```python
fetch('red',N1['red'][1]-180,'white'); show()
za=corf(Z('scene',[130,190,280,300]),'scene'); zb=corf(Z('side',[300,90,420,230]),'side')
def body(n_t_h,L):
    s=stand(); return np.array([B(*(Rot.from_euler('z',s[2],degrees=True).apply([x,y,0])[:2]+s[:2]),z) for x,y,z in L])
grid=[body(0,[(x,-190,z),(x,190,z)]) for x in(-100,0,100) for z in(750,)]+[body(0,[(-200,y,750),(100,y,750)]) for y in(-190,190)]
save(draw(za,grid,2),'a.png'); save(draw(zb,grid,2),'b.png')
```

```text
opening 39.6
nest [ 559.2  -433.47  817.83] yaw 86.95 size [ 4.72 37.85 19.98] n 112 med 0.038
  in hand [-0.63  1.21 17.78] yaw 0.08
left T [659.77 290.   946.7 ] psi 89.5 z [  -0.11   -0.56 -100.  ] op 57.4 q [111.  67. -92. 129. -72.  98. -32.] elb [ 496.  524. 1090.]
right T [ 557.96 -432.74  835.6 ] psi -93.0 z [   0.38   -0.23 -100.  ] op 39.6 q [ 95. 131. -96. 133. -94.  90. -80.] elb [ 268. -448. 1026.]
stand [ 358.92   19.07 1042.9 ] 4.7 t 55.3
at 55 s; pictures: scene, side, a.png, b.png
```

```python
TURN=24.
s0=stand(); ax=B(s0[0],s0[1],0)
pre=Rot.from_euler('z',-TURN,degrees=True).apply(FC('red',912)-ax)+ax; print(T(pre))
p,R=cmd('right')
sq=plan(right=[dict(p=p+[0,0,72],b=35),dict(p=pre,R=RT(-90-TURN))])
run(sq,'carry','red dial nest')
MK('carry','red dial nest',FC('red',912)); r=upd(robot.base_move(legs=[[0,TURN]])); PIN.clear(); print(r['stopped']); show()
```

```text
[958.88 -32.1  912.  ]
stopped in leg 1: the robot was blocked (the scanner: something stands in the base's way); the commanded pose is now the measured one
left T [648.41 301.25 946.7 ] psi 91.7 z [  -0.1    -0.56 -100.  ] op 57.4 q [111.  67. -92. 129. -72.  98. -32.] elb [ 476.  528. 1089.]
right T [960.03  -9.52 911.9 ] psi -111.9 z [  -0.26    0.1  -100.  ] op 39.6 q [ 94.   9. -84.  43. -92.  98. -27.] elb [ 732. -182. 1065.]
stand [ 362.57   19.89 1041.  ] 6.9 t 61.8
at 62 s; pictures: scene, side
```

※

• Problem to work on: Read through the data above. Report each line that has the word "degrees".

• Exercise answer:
    s=stand(); return np.array([B(*(Rot.from_euler('z',s[2],degrees=True).apply([x,y,0])[:2]+s[:2]),z) for x,y,z in L])
pre=Rot.from_euler('z',-TURN,degrees=True).apply(FC('red',912)-ax)+ax; print(T(pre))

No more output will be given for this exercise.